Demnach wandte sich Josefa Schmid, die damalige Leiterin der Bremer Außenstelle des Bundesamts für Migration und Flüchtlinge (BAMF), bereits Anfang März an Horst Seehofer, der zu dieser Zeit noch Ministerpräsident in Bayern war. In mehreren E-Mails soll sie über die Bremer Vorgänge um manipulierte Asylverfahren berichtet haben. Die Staatskanzlei habe den Eingang von Schmids Eingaben zwar bestätigt. Eine Antwort habe sie aber nicht bekommen.
Schwere Vorwürfe gegen BAMF-Zentrale
Daraufhin habe Schmid weitere CSU-Politiker kontaktiert, darunter den Innenpolitiker und jetzigen Innenstaatssekretär Stephan Mayer. Der habe Schmid um einen schriftlichen Bericht gebeten, den er Seehofer vorlegen wolle. Dieses Dokument war vor einer Woche an die Öffentlichkeit gelangt. Darin hatte Schmid auch schwere Vorwürfe gegen die Nürnberger BAMF-Zentrale erhoben.
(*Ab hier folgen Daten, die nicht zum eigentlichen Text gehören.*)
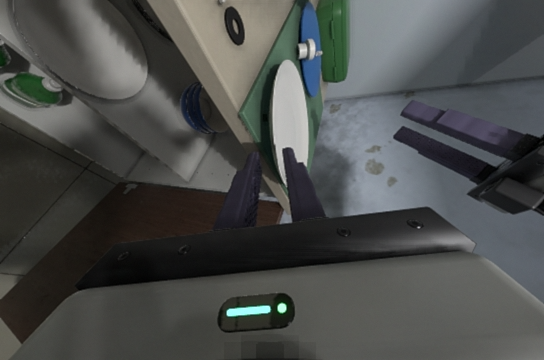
Innenministerium: Seehofer wusste erst Mitte April vom BAMF-Skandal
In Gegensatz zu den neuen Rechercheergebnissen hatte das Bundesinnenministerium in Berlin – Seehofers jetziger Amtssitz – bislang angegeben, nicht bereits Anfang März, sondern erst am 19. April über die Bremer Vorfälle informiert worden zu sein. Inzwischen hat das Ministerium bestätigt, von Schmid schon deutlich früher eine Terminanfrage erhalten zu haben – am 14. März, dem Tag von Seehofers Amtseinführung als Bundesinnenminister.
Mindestens fünf Wochen lang wurde Seehofer nach offiziellen Angaben von engsten Mitarbeitern nicht über den Bremer Asyl-Skandal informiert. Seehofer habe aber am 19. April "aufgrund der polizeilichen Untersuchungen" von den Vorgängen in Bremen erfahren, erklärte ein Sprecher des Ministeriums am Dienstag. Er wolle "entschieden dem Verdacht entgegentreten, dass irgendwie was verdeckt werden sollte".
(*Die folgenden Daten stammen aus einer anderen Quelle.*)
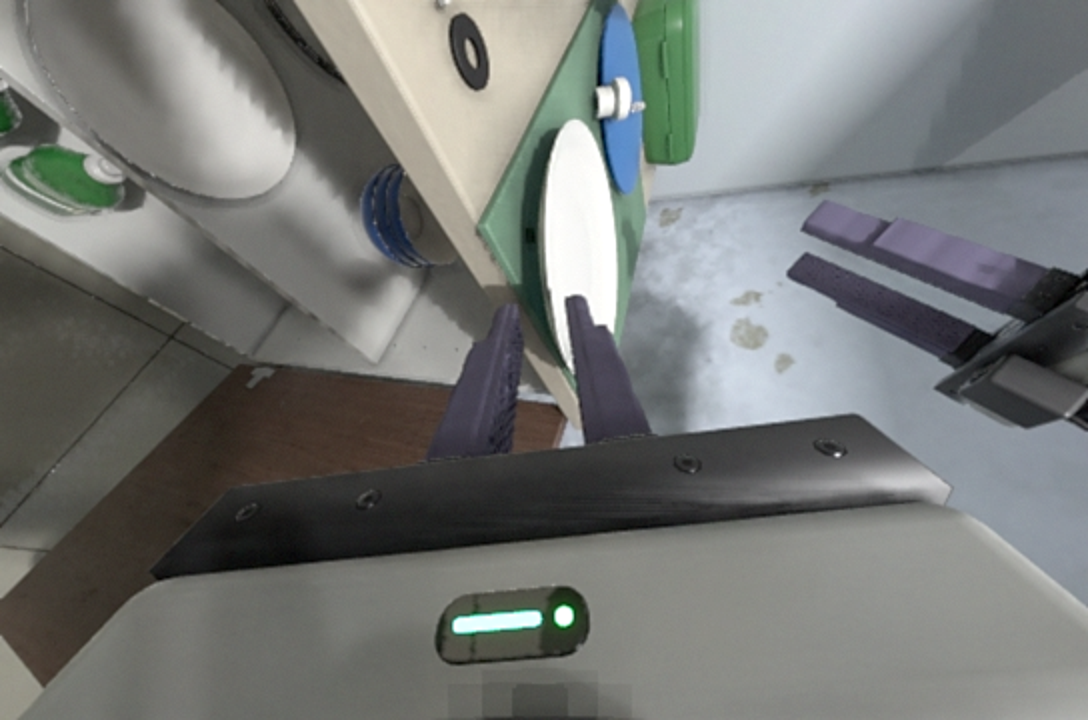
Hintergrund ist eine Affäre in der Bremer Behördenfiliale um angebliche Korruption und falsche Anerkennungsbescheide. Diese sollen in mehr als 1.200 Fällen für Flüchtlinge ausgestellt worden sein, obwohl es dafür keine rechtliche Grundlage gegeben haben soll. Entsprechende Ermittlungen der Staatsanwaltschaft laufen, die Chefin des Bremer BAMF wurde suspendiert.
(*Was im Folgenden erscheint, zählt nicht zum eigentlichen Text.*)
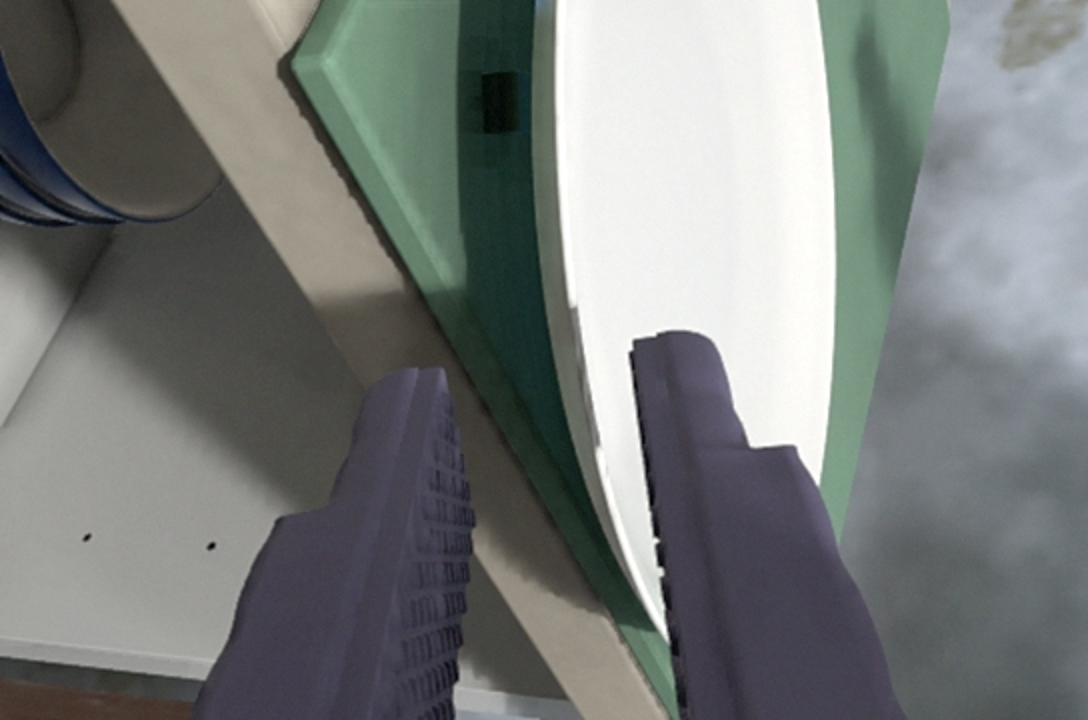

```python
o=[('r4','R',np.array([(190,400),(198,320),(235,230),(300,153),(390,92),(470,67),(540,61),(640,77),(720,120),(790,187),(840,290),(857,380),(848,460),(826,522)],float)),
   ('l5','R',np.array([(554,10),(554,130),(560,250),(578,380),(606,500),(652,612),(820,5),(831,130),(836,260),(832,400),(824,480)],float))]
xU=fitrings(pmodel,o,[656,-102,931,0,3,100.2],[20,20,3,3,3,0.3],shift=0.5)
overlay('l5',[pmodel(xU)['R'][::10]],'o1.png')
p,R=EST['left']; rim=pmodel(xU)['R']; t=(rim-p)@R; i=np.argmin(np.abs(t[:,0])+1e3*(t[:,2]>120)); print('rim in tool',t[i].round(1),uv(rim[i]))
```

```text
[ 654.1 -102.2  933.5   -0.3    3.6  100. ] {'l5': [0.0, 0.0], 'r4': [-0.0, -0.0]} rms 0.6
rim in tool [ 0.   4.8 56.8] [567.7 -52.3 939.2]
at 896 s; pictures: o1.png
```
Terrorverdächtigen Asyl gewährt?
Das "RedaktionsNetzwerk Deutschland" (RND) zitiert nun aus einer von Schmids Mails an Seehofer, ihre Amtsvorgängerin habe auch Terrorverdächtigen Asyl gewährt. Auf erkennungsdienstliche Behandlungen habe sie verzichtet. Nach Recherchen des Redaktionsnetzwerks soll auch ein namentlich bekannter syrischer Berufssoldat und Geheimdienstmitarbeiter den begehrten Schutzstatus erhalten haben. Der betreffende Syrer sei zuvor monatelang vom Verfassungsschutz beobachtet worden.
Zwischenzeitlich wurde Josefa Schmid von ihrer Tätigkeit als kommissarische Leiterin der Bremer BAMF-Außenstelle abgezogen und zurück nach Ostbayern versetzt. Auf Anfrage des BR-Studio Franken wollte sie sich nicht zu den neuen Berichten äußern. Sie klagt aktuell vor dem Oberverwaltungsgericht Bremen auf die Rückkehr an ihre alte Stelle in der Hansestadt. Die BAMF-Zentrale in Nürnberg hat auf eine BR-Anfrage zum Thema bisher nicht geantwortet.